Here’s what I’ve found:
You not only lose your train of thought, you don’t even know the name of the station.
In the middle of a sentence, I have totally forgotten the subject about which I am speaking. Now, if I plan to have a lengthy conversation, I start out by telling the person that I might forget what I’m talking about. I’ve found it actually makes people pay more attention to what I’m saying. Try it.
You make up words or call things by another name.

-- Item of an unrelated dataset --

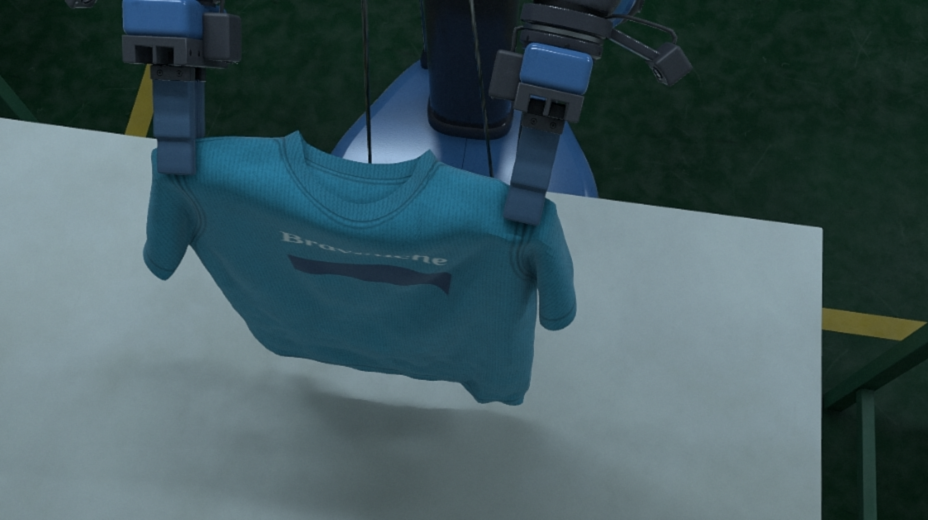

My daughter recently left the flat iron turned on. When I mentioned it to her, I said, “Next time, don’t forget to turn off the fire-ling.” It took her a minute to understand what I meant, but it turned out that I’d invented a pretty cool word. And it’s not half as bad as hearing someone say, “Heigth” as in “length, width, heigth.” I’ve already coined a number of phrases in my life like “Frankendating” – the phenomenon of dating several guys at the same time because each has only one decent attribute, e.g. one is funny, one is smart, one is sexy; and “Lilypadding” – when someone jumps into a relationship the second after ending one.
Your words get twisted on their way out of your mouth.
And speaking of getting off the train: When my daughter came up to see me, I asked her if “the crain was trowded.” I actually delight in these crazy twists of the tongue and when it happens, I will repeat them several times.
You mix up your metaphors
Just yesterday, I said, “I’ll burn that bridge when I come to it” and a few weeks ago, “That’s a horse from a different mother.” Well, at least I have an excuse. I remember a friend who was quite brilliant once said; “I’m not going to put all my chickens in one basket.” I guess it happens to the best of us.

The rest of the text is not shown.